La différence, bien sur, entre ces deux tendances réside dans l’attachement à un lieu fixe ou au contraire, ne jamais se fixer.
C’est une question d’ancrage !
S’encrer, c’est déjà écrire le roman de sa vie, faire prendre racine aux mots de sa pensée ou encore de ses actes, c’est se poser.
Rien à voir avec la seiche dont l’encre sert de bouclier, quoi que …, certains s’ancrent par peur du mouvement, sachant que l’attente accule, enfin bon !
N’allez pas croire que je sois anti-seiche, je répondrai tout de même volontiers aux questions qui vous taraudent et pour lesquelles vous ne possédez pas de réponse.
Le nomade, quant à lui, ne souhaite pas s’ancrer, s’attacher à un lieu fixe, par peur, peut-être de l’emprisonnement ; c’est, du reste, son attachement au voyage.
Mieux vaut-il un attachement au non attachement ou un détachement dans l’attachement ?
C’est une question de perception, de croyance ; par exemple, Freud y verrait là la relation à la terre-mère et donc à la mère ou encore la façon de rompre le cordon ombilical.
S’attacher à la terre-mère ou s’en détacher tout le temps, telle est la question.
D’où une polémique des deux camps !
D’ailleurs, le terme ancrer provient de la mer, c’est pour dire !

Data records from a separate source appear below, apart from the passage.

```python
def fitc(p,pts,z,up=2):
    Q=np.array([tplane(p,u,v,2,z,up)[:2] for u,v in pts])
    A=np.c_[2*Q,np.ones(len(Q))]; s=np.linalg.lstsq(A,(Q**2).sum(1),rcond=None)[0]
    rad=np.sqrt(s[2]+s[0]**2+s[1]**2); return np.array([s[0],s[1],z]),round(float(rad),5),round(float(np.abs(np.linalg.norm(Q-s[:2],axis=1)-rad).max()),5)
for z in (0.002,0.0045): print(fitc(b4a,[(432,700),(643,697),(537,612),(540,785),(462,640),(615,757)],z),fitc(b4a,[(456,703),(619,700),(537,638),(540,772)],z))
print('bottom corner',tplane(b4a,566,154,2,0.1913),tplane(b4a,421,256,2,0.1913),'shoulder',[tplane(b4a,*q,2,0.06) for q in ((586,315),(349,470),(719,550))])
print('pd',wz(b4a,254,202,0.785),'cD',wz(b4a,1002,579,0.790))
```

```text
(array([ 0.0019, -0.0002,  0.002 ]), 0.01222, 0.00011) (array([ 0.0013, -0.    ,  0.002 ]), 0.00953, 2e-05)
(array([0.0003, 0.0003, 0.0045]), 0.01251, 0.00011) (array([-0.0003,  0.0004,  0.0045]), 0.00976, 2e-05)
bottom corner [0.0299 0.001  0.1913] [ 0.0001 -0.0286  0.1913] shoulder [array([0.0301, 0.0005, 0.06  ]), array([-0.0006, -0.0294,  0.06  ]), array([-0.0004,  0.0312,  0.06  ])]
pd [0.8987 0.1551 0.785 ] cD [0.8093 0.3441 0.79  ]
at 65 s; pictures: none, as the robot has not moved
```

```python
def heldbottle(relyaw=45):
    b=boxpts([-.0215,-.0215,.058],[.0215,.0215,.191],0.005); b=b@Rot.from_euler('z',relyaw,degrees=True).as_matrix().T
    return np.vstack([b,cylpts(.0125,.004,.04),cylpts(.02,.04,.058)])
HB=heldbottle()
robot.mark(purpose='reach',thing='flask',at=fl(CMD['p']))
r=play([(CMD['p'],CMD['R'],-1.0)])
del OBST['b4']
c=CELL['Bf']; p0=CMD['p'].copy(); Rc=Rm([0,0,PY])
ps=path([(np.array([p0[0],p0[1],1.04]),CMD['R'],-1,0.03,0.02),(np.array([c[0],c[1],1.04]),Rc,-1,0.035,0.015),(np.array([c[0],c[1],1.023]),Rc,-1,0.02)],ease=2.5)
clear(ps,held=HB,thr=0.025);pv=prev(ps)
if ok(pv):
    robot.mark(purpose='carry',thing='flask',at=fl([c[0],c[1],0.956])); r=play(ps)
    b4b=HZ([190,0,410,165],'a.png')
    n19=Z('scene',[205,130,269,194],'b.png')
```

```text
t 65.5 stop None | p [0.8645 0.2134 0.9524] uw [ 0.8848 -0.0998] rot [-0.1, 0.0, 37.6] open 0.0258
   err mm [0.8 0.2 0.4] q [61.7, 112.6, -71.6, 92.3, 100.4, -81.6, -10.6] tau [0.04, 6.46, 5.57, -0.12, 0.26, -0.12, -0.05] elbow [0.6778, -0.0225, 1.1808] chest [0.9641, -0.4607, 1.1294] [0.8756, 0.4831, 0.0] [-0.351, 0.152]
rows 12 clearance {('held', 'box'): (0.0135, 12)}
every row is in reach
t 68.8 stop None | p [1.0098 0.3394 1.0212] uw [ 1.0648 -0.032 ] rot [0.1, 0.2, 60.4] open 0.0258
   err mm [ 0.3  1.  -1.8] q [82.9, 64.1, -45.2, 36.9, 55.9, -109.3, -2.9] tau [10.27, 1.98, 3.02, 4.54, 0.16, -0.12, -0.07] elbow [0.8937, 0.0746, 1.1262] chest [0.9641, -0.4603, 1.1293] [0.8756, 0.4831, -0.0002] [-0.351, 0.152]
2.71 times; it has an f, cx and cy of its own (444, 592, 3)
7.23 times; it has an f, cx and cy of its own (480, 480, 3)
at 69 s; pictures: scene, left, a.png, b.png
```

Que ce soit la terre ou la mer, ces éléments analogiques représentent et véhiculent quelque chose d’essentiel puisque c’est le principal contact avec notre être, c’est notre support, une relation
dont la gravité a fait parler et chercher beaucoup de scientifiques.
Forcément face à la gravité de cette situation, nous réagissons par un désir d’élévation au moyen de la légèreté.
Alors il y a ceux qui cèdent et qui s’ancrent, s’enracinent et ceux qui tentent d’échapper à cette attraction terrestre voire merrestre ; il s’ensuit toute sorte de discours pour résoudre
cette problématique ou cette fatalité selon certains mais personne n’y échappe vraiment.
Dès lors, chacun essaie de se poser sans fracas puis de se reposer (parce qu’on y arrive pas toujours du premier coup) ; ce n’est qu’ensuite que l’on est à même de disposer de la vie qu’on se
propose sans l’imposer.
Gardez donc le contact avec la terre-mère en évitant l’enlisement ou la fuite, tel est l’ancrage probable dont l’expression écrite nous rendra ailes et plumes sans mauvaise mine !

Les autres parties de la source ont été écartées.